There are four main research directions in the Group of Evolving Interactions.
Direction 1
Focuses on the effects of higher-order multi-player biological interactions on collective behavior and the maintenance of coexistence in spatially heterogeneous and temporally varying metacommunities. The research questions are motivated by pressing environmental and socioeconomic problems such as the transmission of pathogens by carrier species (e.g., the transmission of avian influenza to humans and farmed poultry by migrating birds). We combine evolutionary game theoretic modeling and lab experiments in microbial systems to make predictions about the effects of dispersal rates, habitat network structure and connectivity, and environmental fluctuations on coexistence that can be tested in diverse metacommunities of animals and microorganisms.
Direction 2
Focuses on developing Evolutionary Game Theory models to understand collective animal behaviors in changing social and natural environments, such as the initiation and resolution of intergroup conflicts in primates, the coevolution of sex-biased dispersal and mating system under the impact of climate change, and the evolution of social competence (e.g., the ability to take another’s perspective and adaptively change behavior according to the situation) in group-living animals. The distinct innovation of the project is to expand Evolutionary Game Theory to investigate an unexplored area of changing social and natural environments, besides answering outstanding open questions in collective animal behaviour. The success of the project will lead to a paradigm shift in the focus of Evolutionary Game Theory from the analysis of evolutionarily stable strategy (ESS) to stochastic temporal dynamics that are more relevant in the imminent timescale.
Direction 3
Focuses on the fundamental structure and components of Evolutionary Game Theory.

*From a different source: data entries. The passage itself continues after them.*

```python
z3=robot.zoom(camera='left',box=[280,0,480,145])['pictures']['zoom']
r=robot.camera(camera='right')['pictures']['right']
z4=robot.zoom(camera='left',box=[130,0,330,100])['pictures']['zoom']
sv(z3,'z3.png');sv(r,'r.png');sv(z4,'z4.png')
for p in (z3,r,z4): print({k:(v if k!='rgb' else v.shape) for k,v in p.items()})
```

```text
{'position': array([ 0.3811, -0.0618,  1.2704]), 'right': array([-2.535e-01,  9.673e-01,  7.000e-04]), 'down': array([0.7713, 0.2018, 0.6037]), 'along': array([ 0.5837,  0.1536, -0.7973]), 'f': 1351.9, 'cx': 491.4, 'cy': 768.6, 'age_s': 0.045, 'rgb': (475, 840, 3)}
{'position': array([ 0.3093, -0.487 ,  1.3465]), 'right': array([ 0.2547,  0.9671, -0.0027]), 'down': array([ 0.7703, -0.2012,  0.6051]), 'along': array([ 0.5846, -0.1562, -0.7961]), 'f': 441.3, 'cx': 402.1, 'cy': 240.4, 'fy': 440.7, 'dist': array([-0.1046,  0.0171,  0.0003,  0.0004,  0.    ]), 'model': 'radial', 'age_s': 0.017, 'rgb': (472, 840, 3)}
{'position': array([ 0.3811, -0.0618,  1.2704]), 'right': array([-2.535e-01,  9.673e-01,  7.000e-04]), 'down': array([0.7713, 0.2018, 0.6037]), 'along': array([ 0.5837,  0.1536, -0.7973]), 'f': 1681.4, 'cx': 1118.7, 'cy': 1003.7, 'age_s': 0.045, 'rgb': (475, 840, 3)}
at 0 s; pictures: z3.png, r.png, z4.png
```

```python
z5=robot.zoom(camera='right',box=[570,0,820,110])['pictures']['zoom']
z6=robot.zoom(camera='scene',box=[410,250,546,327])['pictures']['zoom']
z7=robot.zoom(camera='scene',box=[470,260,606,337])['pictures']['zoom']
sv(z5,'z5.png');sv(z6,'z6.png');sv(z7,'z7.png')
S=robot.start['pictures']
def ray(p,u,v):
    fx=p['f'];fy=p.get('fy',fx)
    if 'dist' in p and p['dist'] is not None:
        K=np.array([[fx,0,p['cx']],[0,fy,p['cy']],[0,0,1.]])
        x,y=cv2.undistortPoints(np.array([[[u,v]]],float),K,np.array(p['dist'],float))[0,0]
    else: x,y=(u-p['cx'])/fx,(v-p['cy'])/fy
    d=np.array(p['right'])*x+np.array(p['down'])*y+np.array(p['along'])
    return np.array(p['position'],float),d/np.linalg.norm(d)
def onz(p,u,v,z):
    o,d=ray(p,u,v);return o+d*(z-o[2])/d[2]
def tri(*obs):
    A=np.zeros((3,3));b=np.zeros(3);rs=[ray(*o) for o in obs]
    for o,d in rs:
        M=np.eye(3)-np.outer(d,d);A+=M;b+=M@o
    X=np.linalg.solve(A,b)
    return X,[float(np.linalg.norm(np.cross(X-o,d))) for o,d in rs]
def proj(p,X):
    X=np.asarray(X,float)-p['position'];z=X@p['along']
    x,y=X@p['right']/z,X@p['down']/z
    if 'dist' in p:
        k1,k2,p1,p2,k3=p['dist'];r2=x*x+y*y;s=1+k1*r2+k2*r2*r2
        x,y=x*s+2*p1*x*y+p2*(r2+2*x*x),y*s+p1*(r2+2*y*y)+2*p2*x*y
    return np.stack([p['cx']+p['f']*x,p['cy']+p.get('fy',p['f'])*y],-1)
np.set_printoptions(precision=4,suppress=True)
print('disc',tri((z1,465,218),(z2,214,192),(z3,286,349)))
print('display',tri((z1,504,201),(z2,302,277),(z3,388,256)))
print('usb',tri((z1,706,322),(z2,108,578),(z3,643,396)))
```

While the theoretical framework has been powerful in studying frequency-dependent interactions, it is also surprisingly incomplete. It often ignores fundamental features of biology, such as sex and age, and is consequently unable to capture the effects of sexual reproduction, age/stage-dependent behaviours, and reproduction-survival tradeoffs. Considering that many prominent study systems of evolutionary games, including humans, are sexually reproducing and have overlapping generations, the current theoretical framework struggles to handle the growing complexity of empirical work. Therefore, there is a pressing need to extend the scope of Evolutionary Game Theory and enrich it by incorporating relevant biological factors, such as sex and age. To do so, we will systematically introduce age structure and sex into classic evolutionary game models (e.g., Prisoner’s Dilemma, Hawk-Dove games, etc.) step by step. Because the evolutionary dynamics of these classic games have been thoroughly worked out, we can isolate the effect of the additional biological factors conveniently by comparing our new results with their classic counterparts.
Direction 4
Focuses on developing real-world applications of Evolutionary Game Theory models and performing wet-lab experiments to predict and manipulate microbial interactions. One project we are working on is the bioremediation of polluted soils by bacteria and fungi. We combine modelling and experiments to optimize the efficiency of bacterial dispersal and their ecosystem functions in the soil ecosystem. Another project we are planning to work on is the biocontrol of pathogens by applying protective bacteria in ripening raw milk cheeses. The ripening cheese rind is an excellent model of bacterial-fungal interaction because it is featured in highly repeatable community dynamics with a limited number of bacterial and fungal strains. We aim to predict and suppress the growth and spread of the pathogenic bacterium Listeria monocytogenes by artificially supplementing a protective bacterium under different cheese ripening conditions, and to optimize for the timing and quantity of supplementation of the bio-control agent.